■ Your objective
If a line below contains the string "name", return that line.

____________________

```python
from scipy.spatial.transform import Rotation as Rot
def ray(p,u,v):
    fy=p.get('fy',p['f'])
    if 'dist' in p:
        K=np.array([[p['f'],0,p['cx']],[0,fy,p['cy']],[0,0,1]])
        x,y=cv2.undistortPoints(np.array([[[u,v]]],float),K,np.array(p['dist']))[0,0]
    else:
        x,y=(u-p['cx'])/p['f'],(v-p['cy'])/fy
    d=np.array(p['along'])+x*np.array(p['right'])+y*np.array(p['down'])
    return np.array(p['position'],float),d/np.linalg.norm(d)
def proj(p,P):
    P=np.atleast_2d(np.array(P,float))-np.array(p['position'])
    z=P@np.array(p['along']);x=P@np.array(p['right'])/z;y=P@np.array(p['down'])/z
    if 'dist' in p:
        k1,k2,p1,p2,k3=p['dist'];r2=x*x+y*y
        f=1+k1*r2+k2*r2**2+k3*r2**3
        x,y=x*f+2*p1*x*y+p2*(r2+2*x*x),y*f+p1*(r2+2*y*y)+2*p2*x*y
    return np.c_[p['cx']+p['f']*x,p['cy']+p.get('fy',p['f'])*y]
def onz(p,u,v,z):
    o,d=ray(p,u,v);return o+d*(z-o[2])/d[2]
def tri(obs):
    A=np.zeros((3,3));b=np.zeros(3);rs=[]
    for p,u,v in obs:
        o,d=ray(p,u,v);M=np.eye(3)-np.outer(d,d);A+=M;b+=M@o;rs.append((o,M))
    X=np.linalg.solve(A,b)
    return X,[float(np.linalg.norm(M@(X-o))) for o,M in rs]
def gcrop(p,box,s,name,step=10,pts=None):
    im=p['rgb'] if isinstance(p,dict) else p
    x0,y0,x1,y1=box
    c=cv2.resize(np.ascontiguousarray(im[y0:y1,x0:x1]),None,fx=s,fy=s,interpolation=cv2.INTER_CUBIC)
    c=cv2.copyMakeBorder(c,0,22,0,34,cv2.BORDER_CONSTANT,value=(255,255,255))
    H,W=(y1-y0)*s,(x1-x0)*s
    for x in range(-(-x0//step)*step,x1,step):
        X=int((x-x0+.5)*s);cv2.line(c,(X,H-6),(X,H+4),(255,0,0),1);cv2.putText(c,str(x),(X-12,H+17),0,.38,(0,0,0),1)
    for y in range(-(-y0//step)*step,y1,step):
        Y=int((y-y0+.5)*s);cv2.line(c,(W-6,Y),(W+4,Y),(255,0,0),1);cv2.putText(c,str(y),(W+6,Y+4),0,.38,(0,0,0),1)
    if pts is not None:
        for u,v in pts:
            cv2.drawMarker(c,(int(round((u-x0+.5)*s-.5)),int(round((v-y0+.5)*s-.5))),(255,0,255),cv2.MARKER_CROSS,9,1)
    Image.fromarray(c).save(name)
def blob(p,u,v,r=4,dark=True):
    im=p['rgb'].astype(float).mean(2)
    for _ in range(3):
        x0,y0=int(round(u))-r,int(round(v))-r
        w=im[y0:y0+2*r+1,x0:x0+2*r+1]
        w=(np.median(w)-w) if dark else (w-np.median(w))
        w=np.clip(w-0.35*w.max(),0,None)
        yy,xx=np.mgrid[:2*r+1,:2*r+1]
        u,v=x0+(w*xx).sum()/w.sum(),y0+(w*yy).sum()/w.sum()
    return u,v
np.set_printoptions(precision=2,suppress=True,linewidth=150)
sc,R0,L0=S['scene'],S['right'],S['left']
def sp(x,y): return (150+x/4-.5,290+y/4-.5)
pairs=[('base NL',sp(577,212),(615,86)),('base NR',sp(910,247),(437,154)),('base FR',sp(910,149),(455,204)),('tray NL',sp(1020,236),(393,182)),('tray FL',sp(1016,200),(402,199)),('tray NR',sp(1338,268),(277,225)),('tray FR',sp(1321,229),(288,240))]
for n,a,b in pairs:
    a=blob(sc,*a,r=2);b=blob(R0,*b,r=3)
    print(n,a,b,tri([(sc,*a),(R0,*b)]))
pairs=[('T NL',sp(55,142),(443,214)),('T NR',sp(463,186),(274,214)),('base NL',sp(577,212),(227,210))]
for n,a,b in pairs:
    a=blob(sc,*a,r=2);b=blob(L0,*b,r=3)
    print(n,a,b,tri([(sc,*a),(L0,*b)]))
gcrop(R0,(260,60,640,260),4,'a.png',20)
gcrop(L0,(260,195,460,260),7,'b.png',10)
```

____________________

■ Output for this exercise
def gcrop(p,box,s,name,step=10,pts=None):
    Image.fromarray(c).save(name)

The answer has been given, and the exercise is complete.